The final bit of magic is that first exec 4>&1 we did as a separate command – it opens file descriptor four as a copy of the external shell's stdout. Command substitution will capture whatever is written on standard out from the perspective of the commands inside it – but, since command2's output is going to file descriptor four as far as the command substitution is concerned, the command substitution doesn't capture it – however, once it gets "out" of the command substitution, it is effectively still going to the script's overall file descriptor one.
(The exec 4>&1 has to be a separate command to work with many common shells. In some shells it works if you just put it on the same line as the variable assignment, after the closing backtick of the substitution.)
(I use compound commands ({ ... }) in my example, but subshells (( ... )) would also work. The subshell will just cause a redundant forking and awaiting of a child process, since each side of a pipe and the inside of a command substitution already normally implies a fork and await of a child process, and I don't know of any shell being coded to recognize that it can skip one of those forks because it's already done or is about to do the other.)

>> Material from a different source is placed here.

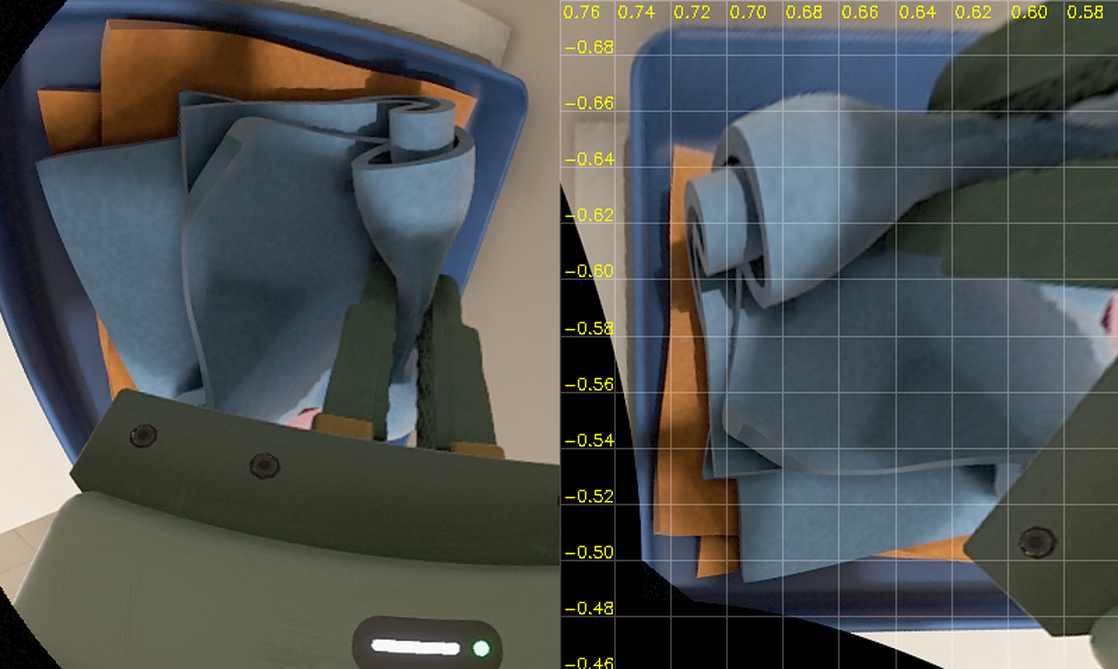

You can look at it in a less technical and more playful way, as if the outputs of the commands are leapfrogging each other: command1 pipes to command2, then the echo's output jumps over command2 so that command2 doesn't catch it, and then command2's output jumps over and out of the command substitution just as echo lands just in time to get captured by the substitution so that it ends up in the variable, and command2's output goes on its way to the standard output, just as in a normal pipe.
Also, as I understand it, at the end of this command, $? will still contain the return code of the second command in the pipe, because variable assignments, command substitutions, and compound commands are all effectively transparent to the return code of the command inside them, so the return status of command2 should get propagated out.
A caveat is that it is possible that command1 will at some point end up using file descriptors three or four, or that command2 or any of the later commands will use file descriptor four, so to be more hygienic, we would do:
exec 4>&1
exitstatus=`{ { command1 3>&-; echo $? 1>&3; } 4>&- | command2 1>&4; } 3>&1`
exec 4>&-
Commands inherit file descriptors from the process that launches them, so the entire second line will inherit file descriptor four, and the compound command followed by 3>&1 will inherit the file descriptor three. So the 4>&- makes sure that the inner compound command will not inherit file descriptor four, and the 3>&- makes sure that command1 will not inherit file descriptor three, so command1 gets a 'cleaner', more standard environment. You could also move the inner 4>&- next to the 3>&-, but I figure why not just limit its scope as much as possible.
Almost no programs uses pre-opened file descriptor three and four directly, so you almost never have to worry about it, but the latter is probably best to keep in mind and use for general-purpose cases.
{ mycommand --foo --bar 2>&1; ret=$?; } | tee -a some.log; (exit $ret)
KornShell, all in one line:
foo; RET_VAL=$?; if test ${RET_VAL} != 0;then echo $RET_VAL; echo Error occurred!>/tmp/out.err;exit 2;fi |tee >>/tmp/out.err ; if test ${RET_VAL} != 0;then exit $RET_VAL;fi
#!/bin/sh
logfile="$1"
shift
exec 2>&1
exec "$#" | tee "$logfile"
Hopefully this works for you.
Assuming Bash or Z shell (zsh),
my_command >>my_log 2>&1
N.B. The sequence of redirection and duplication of standard error onto standard output is significant!
I didn't realise you wanted to see the output on screen as well. This will of course direct all output to the file my_log.